In the case of capital punishment, the express intention of the action is to cause the death of the person who has been found guilty. Therefore, we can make no appeal to the distinction between intending and foreseeing to legitimize the act.

Nevertheless, as moral agents we are obligated to respond to the demands of justice. By his evil actions reflecting evil intentions, the murderer has rendered himself culpable for the death of another. An innocent person of intrinsic value, priceless and irreplaceable, has been taken from us by that act of murder, and justice cries out for a due response. The punishment must fit the crime. Therefore, in light of the depth of human value, capital punishment is the only just sentence, and the demands of justice require the life of the offender. To refuse to proceed with capital punishment is to deny the true depth of value of the innocent victim. Still, the death of the offender, however just, comes to us as a tragedy—for he was made in God’s image.
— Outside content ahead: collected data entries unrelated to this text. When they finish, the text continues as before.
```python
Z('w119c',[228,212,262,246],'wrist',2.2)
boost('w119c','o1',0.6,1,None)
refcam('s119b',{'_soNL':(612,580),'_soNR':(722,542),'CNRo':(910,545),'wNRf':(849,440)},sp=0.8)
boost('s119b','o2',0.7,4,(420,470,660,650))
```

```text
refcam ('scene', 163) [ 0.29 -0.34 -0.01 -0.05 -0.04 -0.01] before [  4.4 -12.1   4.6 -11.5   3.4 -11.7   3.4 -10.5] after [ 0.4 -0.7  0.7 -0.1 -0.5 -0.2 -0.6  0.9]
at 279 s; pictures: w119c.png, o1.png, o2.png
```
Note that this is the exact reasoning employed in the Noahic covenant (Genesis 9), one of the clearest statements of human value in Scripture: “Whoever sheds the blood of man, by man shall his blood be shed, for God made man in his own image.” The severity of the punishment reflects the true magnitude of the crime. And the magnitude of the crime derives from the profound value of the human person, a value that demands a sacred regard for their existence.

In light of these considerations, I remain persuaded that the central argument of my book against euthanasia—that it contravenes the intrinsic goodness of human existence logically entailed by the fact of intrinsic human value—holds up to the important scrutiny offered by Hibbs. East of Eden, the truth that it is “always good that we exist” does not mean that it is “always right that we exist.” Indeed, the sentence of death hangs over us all, for we have all participated in cosmic treason against the One in whom we live and move and have our being. Only in the long-awaited eschaton will the good and the right concerning humanity be fully reconciled. Given the range of threats to human value and human life in this present evil age, whether from euthanasia or from more overt forms of violence, I admit that clarifications are required to frame the argument with due precision, and I am grateful for the opportunity to offer such clarifications.
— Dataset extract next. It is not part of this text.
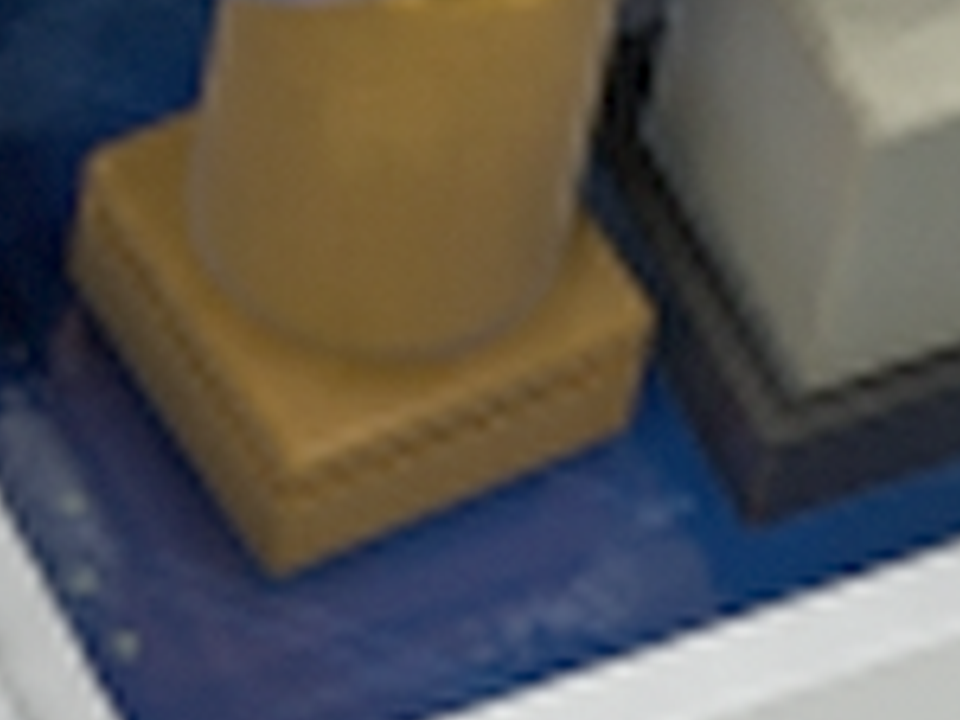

Ewan Goligher (MD, University of British Columbia; PhD, University of Toronto) is associate professor of medicine and physiology at the University of Toronto and has published over 100 papers and several book chapters. As a physician practicing critical care medicine, he is regularly involved in helping patients and families navigate difficult decisions about medical care at the end of life. His book How Should We Then Die? is available from Lexham Press.


  1. Joseph Pieper, Faith, Hope, Love (Ignatius Press, 1997), 164.

  2. Gilbert Meilaender offers an insightful discussion of the intending/foreseeing distinction in “Comforting when we cannot heal: the ethics of palliative sedation.” Theoretical Medicine and Bioethics 2018; 39:211–220.

  3. Interested readers may wish to consult Thomas Aquinas, Summa Theologiae, II-II, Q. 64, Article 7, for an articulate defense of this reasoning.

  4. Again, Aquinas, drawing on Augustine, gives a classic summary of Christian thought on this matter. ST, II-II, q. 40, a. 1.